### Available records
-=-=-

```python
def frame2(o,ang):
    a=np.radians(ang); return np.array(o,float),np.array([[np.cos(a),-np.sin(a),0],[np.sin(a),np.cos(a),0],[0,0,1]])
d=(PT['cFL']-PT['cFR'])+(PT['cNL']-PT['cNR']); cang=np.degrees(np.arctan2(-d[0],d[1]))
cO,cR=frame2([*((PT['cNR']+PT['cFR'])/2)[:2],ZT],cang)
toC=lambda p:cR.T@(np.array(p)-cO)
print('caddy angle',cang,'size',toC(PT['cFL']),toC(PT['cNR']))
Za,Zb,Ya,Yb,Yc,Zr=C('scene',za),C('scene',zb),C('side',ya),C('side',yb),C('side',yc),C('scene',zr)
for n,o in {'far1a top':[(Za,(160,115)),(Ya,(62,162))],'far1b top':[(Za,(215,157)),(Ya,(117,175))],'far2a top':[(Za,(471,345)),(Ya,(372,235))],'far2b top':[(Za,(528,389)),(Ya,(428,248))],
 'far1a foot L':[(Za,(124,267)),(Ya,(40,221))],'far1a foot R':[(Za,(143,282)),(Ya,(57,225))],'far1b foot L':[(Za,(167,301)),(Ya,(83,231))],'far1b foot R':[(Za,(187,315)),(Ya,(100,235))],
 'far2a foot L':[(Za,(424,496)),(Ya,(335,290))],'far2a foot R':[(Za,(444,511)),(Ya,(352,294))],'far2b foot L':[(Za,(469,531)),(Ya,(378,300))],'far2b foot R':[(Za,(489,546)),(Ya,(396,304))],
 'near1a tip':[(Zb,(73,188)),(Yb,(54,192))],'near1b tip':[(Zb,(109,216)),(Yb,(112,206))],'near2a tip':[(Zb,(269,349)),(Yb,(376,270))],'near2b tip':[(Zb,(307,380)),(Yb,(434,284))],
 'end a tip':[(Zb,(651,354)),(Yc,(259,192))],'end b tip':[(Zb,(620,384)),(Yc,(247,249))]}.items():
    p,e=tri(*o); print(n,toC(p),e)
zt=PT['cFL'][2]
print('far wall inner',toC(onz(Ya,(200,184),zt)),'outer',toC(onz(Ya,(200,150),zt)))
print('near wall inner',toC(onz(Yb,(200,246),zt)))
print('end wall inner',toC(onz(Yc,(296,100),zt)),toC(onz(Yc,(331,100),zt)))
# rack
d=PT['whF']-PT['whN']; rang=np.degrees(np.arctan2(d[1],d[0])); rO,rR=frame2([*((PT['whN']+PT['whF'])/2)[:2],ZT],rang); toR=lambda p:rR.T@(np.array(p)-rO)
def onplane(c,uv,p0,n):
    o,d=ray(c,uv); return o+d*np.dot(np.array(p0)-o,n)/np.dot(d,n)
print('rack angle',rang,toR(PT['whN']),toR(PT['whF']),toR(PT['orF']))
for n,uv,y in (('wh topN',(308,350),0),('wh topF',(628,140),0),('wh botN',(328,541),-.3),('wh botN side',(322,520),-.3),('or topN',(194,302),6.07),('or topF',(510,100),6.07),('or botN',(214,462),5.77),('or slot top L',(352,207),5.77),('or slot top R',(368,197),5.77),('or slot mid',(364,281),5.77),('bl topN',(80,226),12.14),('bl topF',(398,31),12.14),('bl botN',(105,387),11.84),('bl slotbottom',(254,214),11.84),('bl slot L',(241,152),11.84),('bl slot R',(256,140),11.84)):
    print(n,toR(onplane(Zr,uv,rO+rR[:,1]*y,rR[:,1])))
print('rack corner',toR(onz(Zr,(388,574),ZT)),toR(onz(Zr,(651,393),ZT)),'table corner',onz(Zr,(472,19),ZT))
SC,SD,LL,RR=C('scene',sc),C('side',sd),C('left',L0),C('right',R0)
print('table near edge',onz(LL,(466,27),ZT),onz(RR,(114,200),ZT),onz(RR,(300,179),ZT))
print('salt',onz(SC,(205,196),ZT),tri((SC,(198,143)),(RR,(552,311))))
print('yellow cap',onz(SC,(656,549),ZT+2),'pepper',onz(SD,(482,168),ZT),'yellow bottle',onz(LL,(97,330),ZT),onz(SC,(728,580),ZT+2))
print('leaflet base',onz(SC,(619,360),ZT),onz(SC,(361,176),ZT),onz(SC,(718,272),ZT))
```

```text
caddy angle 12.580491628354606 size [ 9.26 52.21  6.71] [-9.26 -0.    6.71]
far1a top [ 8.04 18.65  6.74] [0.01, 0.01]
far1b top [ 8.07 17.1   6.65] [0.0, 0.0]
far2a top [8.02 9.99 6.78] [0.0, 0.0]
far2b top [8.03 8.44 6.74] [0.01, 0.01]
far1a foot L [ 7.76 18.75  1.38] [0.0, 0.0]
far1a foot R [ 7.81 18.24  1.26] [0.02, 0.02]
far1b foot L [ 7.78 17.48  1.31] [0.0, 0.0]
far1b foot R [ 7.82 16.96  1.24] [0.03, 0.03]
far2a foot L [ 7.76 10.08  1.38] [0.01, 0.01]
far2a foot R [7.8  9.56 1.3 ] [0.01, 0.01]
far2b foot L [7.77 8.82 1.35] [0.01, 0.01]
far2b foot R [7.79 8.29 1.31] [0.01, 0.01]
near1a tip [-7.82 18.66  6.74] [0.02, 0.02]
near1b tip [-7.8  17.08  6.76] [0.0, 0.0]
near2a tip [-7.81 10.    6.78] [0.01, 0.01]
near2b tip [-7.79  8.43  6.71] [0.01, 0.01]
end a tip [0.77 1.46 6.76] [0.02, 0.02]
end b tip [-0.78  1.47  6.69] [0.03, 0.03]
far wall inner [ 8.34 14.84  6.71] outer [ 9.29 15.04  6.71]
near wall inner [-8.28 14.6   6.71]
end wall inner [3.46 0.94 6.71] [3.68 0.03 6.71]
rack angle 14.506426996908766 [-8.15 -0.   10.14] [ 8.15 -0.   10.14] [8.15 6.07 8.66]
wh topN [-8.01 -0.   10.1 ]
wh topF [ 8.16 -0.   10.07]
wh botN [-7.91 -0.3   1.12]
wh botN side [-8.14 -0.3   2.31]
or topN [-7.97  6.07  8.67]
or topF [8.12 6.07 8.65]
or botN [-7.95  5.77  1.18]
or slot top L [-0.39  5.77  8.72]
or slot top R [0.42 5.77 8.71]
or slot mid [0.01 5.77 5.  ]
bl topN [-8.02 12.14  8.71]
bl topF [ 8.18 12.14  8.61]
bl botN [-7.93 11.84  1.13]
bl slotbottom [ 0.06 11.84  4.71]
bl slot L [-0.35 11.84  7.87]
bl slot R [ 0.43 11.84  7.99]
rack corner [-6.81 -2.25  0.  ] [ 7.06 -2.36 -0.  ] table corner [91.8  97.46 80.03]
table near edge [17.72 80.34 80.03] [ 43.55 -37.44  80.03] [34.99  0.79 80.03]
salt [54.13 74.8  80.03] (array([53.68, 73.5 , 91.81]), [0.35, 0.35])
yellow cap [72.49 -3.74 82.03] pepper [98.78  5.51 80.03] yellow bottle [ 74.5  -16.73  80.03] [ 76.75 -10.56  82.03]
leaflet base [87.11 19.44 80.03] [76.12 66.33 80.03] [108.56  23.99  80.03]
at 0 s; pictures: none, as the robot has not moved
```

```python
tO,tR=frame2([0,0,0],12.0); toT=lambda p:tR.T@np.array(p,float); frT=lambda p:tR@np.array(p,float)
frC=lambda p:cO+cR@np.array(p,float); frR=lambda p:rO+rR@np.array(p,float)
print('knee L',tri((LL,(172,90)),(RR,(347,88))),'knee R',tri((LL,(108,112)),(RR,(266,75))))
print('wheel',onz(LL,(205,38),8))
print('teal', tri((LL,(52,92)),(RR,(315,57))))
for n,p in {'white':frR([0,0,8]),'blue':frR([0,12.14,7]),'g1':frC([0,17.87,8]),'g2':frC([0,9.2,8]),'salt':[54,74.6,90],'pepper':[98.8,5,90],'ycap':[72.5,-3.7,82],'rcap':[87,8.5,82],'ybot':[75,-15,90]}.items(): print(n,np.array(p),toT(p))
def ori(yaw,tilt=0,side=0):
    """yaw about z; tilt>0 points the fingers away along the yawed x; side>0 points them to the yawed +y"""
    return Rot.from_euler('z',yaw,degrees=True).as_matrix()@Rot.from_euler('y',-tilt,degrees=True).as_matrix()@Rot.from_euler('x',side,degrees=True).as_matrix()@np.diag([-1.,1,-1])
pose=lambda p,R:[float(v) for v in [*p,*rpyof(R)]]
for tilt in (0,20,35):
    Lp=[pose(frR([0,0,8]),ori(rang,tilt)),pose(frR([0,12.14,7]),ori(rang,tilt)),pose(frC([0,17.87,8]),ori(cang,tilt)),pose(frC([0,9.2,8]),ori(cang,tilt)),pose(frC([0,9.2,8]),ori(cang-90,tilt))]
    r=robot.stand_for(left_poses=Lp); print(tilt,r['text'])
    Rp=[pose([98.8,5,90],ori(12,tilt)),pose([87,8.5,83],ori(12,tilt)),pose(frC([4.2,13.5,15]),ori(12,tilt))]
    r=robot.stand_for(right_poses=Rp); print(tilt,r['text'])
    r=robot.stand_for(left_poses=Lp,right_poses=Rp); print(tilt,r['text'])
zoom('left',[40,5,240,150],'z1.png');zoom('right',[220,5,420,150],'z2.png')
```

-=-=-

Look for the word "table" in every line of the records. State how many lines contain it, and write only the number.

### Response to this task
4